Paulo Whitaker/Estadão
Paulo Whitaker/Estadão

Empresas da J&F tiveram acesso a regimes especiais de tributação em MG

No total, 107 vantagens foram oferecidas para empresas como a Vigor, a fabricante de produtos de higiene e limpeza Flora e o frigorífico JBS

Eduardo Laguna e Karin Sato, O Estado de S.Paulo

23 Junho 2017 | 16h16

Estudo feito ao Estadão/Broadcast por auditores fiscais mostra que, em Minas Gerais, foram analisados e concedidos 107 regimes especiais de tributação entre os anos de 2009 e 2015 a empresas do grupo J&F, dos irmãos Joesley e Wesley Batista. Esses regimes, alguns deles com vigência até 2020, beneficiam marcas da empresa de laticínios Vigor, a fabricante de produtos de higiene e limpeza Flora e o frigorífico JBS.

A estimativa de impacto de apenas quatro unidades - duas da JBS, uma da Seara e outra da Itambé - é de cerca de R$ 320 milhões no período de 2011 a 2017, segundo levantamento realizado pelo Sindicato dos Auditores Fiscais da Receita Estadual de Minas Gerais (Sindifisco-MG). O impacto apenas em 2014 das quatro unidades foi de aproximadamente R$ 59,1 milhões.

A denúncia contra o senador Aécio Neves, apresentada no início do mês pelo procurador-geral da República, Rodrigo Janot, acusa o tucano de usar o mandato no Senado a favor de interesses da JBS, o que inclui a liberação de créditos de ICMS pelo governo mineiro.

Procurado, o Ministério Público do Estado de Minas Gerais enviou a seguinte resposta: "Em relação a denúncias sobre eventuais fraudes relativas a créditos tributários envolvendo Aécio Neves, elas referem-se ao período em que ele já ocupava o cargo de senador, estando, portanto, as investigações a cargo do Ministério Público Federal. O Ministério Público de Minas Gerais poderá avaliar o material para possíveis investigações em âmbito estadual e, se for o caso solicitar informações".

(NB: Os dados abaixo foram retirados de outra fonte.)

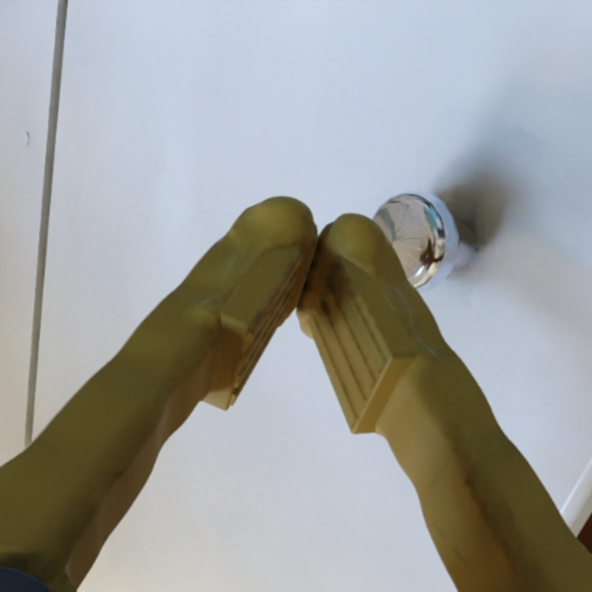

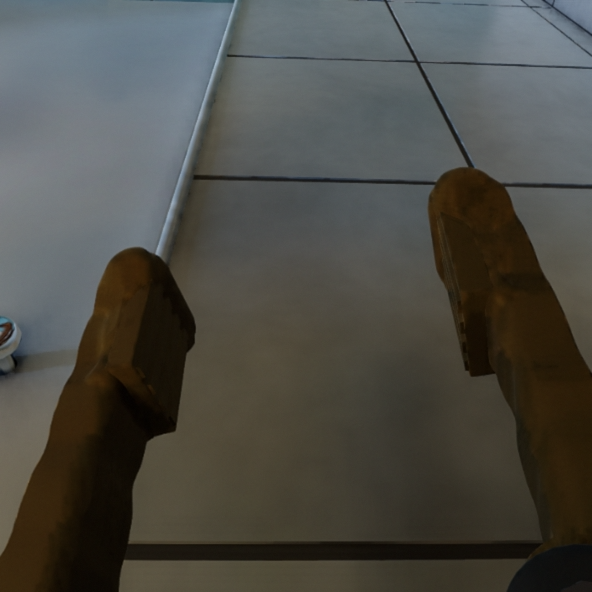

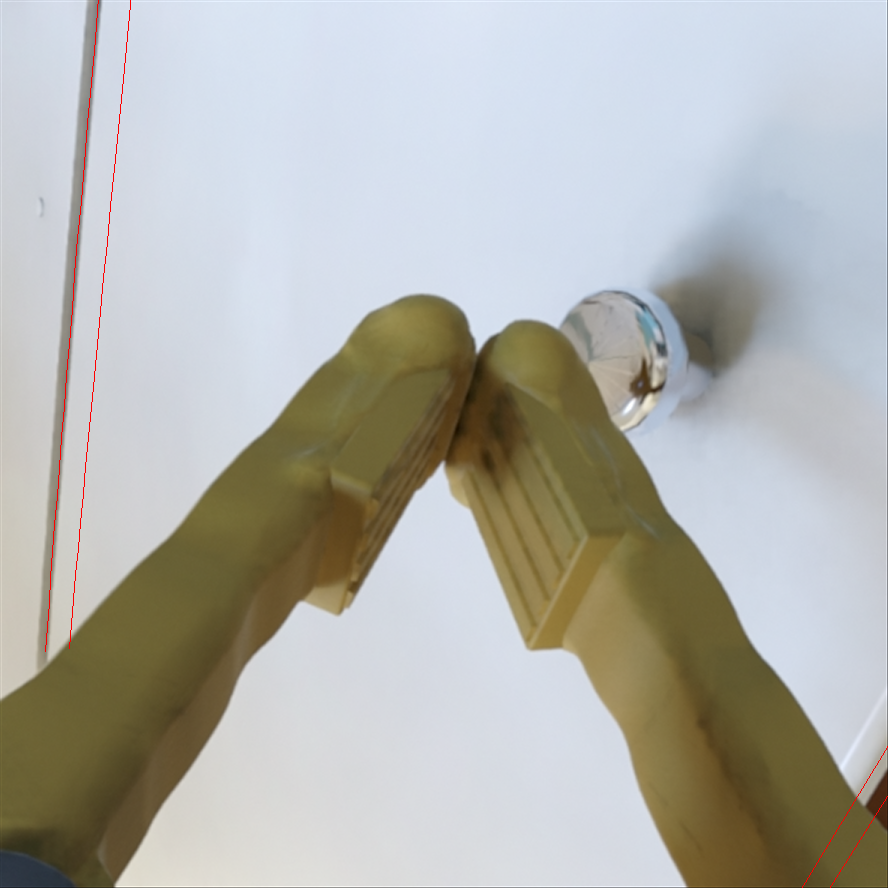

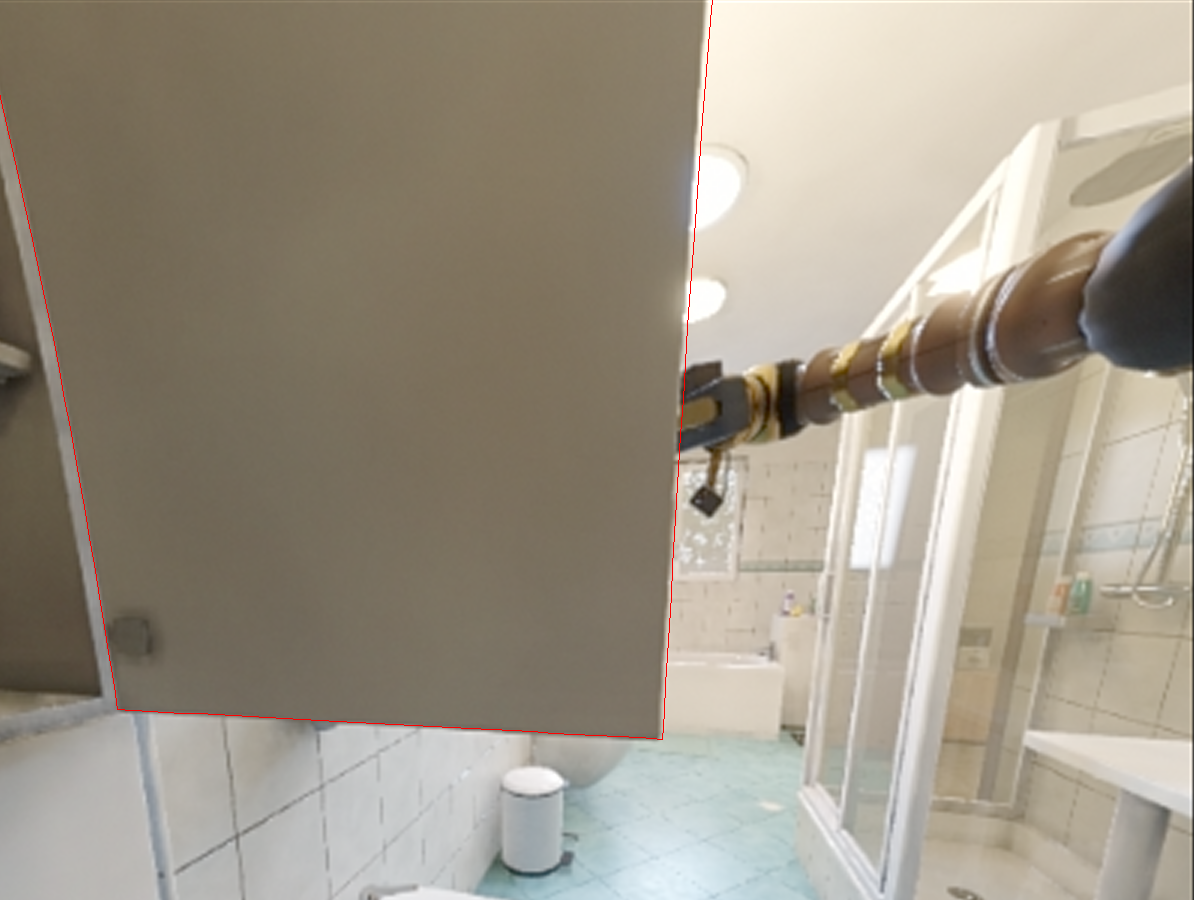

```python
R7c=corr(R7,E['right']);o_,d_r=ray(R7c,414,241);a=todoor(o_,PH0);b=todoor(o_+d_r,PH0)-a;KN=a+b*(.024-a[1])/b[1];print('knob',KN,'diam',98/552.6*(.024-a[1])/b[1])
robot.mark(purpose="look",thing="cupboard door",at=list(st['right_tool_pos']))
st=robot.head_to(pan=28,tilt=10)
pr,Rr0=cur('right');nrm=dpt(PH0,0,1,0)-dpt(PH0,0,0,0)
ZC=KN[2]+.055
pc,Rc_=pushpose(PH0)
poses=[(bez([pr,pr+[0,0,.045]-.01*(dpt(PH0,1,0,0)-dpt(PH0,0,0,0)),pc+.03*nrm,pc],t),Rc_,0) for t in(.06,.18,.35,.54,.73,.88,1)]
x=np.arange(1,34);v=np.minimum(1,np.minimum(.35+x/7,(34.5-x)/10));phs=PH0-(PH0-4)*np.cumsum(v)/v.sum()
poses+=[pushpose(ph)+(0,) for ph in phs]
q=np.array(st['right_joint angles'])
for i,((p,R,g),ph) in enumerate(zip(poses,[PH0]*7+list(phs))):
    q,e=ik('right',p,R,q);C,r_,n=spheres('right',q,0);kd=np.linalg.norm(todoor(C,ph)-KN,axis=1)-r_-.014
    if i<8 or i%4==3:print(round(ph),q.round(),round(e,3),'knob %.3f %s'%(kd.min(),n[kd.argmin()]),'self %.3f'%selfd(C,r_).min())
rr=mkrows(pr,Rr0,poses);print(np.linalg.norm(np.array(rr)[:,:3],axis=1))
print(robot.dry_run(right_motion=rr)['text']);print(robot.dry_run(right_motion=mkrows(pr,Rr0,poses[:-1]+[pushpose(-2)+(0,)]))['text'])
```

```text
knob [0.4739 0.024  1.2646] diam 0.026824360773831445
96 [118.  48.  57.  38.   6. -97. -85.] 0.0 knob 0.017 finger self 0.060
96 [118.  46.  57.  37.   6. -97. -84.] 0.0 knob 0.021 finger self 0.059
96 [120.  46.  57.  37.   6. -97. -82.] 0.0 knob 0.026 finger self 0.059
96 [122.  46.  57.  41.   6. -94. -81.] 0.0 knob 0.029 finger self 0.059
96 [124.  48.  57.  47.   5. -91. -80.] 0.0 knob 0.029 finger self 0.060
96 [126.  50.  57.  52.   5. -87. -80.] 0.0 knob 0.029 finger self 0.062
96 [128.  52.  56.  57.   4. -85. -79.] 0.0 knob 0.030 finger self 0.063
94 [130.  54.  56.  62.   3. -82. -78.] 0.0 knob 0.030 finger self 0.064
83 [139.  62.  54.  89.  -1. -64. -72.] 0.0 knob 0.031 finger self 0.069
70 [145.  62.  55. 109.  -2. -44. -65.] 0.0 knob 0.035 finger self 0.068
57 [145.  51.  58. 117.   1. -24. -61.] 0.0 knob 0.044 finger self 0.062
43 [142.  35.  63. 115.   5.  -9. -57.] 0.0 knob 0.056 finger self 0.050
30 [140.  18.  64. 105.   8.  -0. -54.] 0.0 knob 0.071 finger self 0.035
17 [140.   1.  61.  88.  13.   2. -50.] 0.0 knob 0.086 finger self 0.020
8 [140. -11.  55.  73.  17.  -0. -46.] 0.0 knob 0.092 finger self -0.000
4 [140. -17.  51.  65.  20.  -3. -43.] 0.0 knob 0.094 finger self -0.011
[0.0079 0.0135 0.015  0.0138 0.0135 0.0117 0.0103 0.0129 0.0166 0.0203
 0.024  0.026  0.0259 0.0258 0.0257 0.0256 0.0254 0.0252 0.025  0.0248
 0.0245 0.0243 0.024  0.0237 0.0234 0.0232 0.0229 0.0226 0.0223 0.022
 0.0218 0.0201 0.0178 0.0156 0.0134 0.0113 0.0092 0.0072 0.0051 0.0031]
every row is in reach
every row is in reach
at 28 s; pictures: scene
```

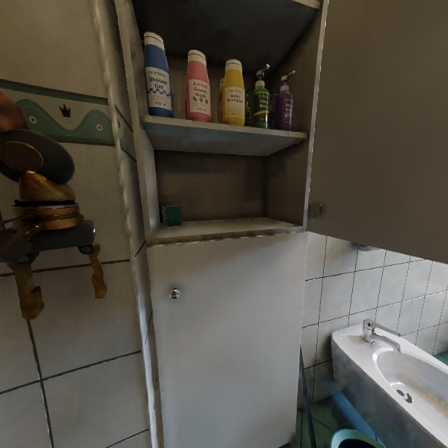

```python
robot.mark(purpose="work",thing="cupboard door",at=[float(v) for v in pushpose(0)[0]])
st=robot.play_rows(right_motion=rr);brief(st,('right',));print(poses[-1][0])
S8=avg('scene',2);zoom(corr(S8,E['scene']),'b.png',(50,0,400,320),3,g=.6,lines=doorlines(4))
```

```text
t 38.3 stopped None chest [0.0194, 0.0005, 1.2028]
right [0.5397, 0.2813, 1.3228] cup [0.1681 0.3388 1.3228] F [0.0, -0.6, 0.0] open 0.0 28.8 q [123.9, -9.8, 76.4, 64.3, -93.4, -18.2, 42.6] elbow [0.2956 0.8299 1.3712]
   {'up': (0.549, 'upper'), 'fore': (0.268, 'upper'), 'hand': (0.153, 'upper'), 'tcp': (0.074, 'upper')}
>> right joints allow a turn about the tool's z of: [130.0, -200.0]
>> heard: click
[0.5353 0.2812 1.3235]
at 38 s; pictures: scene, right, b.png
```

Aécio Neves já havia afirmado que, quando era governador de Minas Gerais, não concedeu qualquer benefício fiscal especial à JBS e que chegou a autuar o frigorífico por recolhimento indevido do Imposto sobre Circulação de Mercadorias e Serviços (ICMS) entre 2008 e 2010.

Retaliação. Em meio a esse imbróglio, fonte próxima à JBS diz que a empresa está sendo alvo de retaliação em Mato Grosso do Sul, em função da colaboração de seus executivos com as autoridades. Existe uma ameaça de corte de incentivos fiscais à empresa, disse a fonte.

Nas delações dos irmãos Joesley e Wesley Batista, o ex-governador sul-mato-grossense Zeca do PT é acusado de ter negociado, em 2003, propina no valor de 20% sobre qualquer benefício fiscal. João Baerts seria o intermediário que atuava em nome do então governador, enquanto Valdir Boni representava a empresa de alimentos. Conforme as acusações, Zeca recebeu R$ 3 milhões da empresa para campanha eleitoral.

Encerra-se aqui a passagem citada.